Оставив без рассмотрения вопрос о "персофильстве" избранного направления внешней политики и вопрос о его социальной базе, отметим, что наиболее вероятным кажется вывод об осторожном курсе Афин по отношению к Персии. Следует полагать, что такой курс не был некой альтернативой афинской демократии, но что он был одобрен демократическими органами, возможно даже экклесией. Даже больше - такой курс состоянию на 497/6 г. до Р. Х. отнюдь не стал чем-то новым и неожиданным в политике Афин: он подготовлен (а возможно и даже частично реализован) предыдущей политикой Алкмеониды. Избрание архонтом Гиппарха, сына Харма, тесно связанного с родом Писистратидов, один из которых, Гиппий, находился при дворе Артафрена, достаточно вероятно, как кажется, свидетельствует в пользу официального признания такого курса.

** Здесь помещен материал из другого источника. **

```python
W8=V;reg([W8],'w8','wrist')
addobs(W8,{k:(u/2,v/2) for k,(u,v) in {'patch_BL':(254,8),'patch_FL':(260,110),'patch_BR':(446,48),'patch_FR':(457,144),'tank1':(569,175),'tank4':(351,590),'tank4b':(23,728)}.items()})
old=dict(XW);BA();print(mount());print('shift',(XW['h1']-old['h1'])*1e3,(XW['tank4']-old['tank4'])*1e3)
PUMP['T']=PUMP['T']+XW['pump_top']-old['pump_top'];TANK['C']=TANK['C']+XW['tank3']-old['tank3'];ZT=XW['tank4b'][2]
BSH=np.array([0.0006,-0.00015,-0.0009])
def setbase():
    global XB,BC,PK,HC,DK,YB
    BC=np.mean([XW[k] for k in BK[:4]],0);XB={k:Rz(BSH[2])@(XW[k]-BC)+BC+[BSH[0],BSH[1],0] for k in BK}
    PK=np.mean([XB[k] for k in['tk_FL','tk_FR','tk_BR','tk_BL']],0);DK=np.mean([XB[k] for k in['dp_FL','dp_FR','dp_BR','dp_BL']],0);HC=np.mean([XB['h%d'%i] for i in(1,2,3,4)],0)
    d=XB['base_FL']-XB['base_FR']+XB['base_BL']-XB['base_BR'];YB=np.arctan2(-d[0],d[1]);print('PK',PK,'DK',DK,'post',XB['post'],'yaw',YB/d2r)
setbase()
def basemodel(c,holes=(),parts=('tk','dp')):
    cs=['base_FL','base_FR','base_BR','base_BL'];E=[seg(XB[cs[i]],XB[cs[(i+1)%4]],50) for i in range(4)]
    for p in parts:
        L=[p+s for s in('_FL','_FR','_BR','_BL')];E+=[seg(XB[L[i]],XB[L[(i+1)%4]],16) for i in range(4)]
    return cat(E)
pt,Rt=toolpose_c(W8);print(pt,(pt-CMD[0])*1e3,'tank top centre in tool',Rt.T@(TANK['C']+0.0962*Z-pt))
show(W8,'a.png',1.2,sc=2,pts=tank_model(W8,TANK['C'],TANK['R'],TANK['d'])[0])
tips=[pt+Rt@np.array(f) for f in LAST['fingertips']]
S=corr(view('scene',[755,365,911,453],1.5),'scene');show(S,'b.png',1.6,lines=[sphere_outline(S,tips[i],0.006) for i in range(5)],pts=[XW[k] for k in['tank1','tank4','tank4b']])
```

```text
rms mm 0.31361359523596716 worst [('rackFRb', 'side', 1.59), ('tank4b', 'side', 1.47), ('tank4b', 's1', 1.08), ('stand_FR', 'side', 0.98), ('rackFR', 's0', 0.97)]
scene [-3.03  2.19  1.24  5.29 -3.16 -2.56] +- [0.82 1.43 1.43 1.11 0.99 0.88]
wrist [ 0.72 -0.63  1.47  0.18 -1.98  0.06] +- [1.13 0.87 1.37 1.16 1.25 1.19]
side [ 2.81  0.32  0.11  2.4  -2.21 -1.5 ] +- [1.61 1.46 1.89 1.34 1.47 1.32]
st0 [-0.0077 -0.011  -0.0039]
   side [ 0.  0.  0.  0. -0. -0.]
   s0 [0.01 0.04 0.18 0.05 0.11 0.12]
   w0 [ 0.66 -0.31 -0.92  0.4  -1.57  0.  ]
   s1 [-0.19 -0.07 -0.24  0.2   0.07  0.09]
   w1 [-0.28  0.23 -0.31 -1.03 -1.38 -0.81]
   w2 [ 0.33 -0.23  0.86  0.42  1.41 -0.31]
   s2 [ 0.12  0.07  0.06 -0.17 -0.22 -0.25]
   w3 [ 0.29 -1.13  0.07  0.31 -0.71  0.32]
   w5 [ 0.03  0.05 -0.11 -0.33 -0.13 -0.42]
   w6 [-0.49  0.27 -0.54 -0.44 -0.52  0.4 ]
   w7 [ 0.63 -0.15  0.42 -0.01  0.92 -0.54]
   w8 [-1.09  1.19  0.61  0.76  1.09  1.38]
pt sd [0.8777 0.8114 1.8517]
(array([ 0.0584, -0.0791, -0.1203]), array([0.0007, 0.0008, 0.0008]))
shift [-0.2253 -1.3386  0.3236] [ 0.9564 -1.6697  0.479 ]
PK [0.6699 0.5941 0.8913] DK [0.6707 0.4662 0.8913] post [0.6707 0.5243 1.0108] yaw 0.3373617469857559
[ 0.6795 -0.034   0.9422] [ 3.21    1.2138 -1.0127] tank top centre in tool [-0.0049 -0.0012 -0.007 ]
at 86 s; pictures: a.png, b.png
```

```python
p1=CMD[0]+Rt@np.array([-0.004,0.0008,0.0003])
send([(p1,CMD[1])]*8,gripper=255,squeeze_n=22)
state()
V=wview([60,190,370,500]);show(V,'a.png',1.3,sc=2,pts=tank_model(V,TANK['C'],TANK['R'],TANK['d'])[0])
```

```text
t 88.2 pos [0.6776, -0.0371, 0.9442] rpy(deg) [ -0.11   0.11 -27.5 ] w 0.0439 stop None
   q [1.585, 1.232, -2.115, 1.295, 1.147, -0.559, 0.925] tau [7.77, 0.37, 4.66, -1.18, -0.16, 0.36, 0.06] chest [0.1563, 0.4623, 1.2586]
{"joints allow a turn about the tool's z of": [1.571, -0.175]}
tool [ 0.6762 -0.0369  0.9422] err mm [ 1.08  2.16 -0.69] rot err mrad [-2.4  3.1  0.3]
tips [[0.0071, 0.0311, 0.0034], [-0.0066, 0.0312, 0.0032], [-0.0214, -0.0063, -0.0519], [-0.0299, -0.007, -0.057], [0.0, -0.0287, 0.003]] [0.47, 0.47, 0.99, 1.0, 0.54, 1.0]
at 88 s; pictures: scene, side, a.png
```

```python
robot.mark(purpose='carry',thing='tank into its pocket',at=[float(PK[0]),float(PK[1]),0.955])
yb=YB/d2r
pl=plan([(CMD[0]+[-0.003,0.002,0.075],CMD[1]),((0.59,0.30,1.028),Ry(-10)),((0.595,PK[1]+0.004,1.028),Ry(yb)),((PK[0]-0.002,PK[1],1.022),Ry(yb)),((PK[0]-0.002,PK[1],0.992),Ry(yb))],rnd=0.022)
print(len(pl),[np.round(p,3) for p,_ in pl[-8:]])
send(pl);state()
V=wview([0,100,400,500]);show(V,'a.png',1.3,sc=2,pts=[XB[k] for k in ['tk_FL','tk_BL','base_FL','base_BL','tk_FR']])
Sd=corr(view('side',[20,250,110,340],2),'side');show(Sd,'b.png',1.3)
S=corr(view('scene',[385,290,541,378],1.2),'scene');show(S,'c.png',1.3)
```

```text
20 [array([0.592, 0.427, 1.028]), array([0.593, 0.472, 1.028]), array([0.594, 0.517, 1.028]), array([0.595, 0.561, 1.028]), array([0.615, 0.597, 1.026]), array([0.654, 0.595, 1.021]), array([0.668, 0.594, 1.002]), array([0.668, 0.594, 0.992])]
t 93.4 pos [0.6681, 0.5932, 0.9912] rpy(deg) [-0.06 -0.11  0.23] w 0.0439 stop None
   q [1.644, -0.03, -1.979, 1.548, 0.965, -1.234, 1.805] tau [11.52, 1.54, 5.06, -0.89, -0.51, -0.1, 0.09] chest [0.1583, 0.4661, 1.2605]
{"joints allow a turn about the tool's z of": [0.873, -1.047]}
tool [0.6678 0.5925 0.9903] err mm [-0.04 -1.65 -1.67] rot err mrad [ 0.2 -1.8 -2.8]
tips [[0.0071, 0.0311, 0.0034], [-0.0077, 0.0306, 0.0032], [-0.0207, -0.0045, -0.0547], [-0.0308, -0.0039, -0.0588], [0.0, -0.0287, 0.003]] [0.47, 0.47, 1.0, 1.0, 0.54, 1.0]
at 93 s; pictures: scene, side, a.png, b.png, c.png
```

Все выше сказанное, вместе с тем, отнюдь не означает, что "персофильских" настроений в Афинах не было вообще. Такие настроения, однако, не являются чем-то внешним, привнесенным в афинскую ситуацию; они, конечно, имели под собой реальную основу. Это означает, что ориентация на Персию, или ставка на нее, была попыткой укрепить свое внутреннее положение тех сил, для которых или были тесны рамки послеклисфеновского полиса, или которые были отстранены от политической власти другими лидерами, или же которые были активными сторонниками возвращения в Афины изгнанного Гиппия.
Таким образом, спектр этих сил был весьма широким, причем активность составляющих его была неодинаковой. Парадокс ситуации 497 года до Р. Х. состоял, очевидно, именно в совпадении (с учетом разных обстоятельств) интересов этих сил, при одновременном повороте в всей внешне-политической ориентации афинского полиса. Иначе говоря, интересы внешней политики обусловили такой странный симбиоз молодой афинской демократии с выразителями чужих для ней тенденций в политическом развитии полиса, что еще раз подтверждает уже отмеченный взаимосвязь между внутри - и внешнеполитической сферами. Однако понятно и то, что такой симбиоз длительным быть не мог. Союз не антагонистических по своей сути партнеров был обречен, что в конечном итоге и проявилось в последующих событиях.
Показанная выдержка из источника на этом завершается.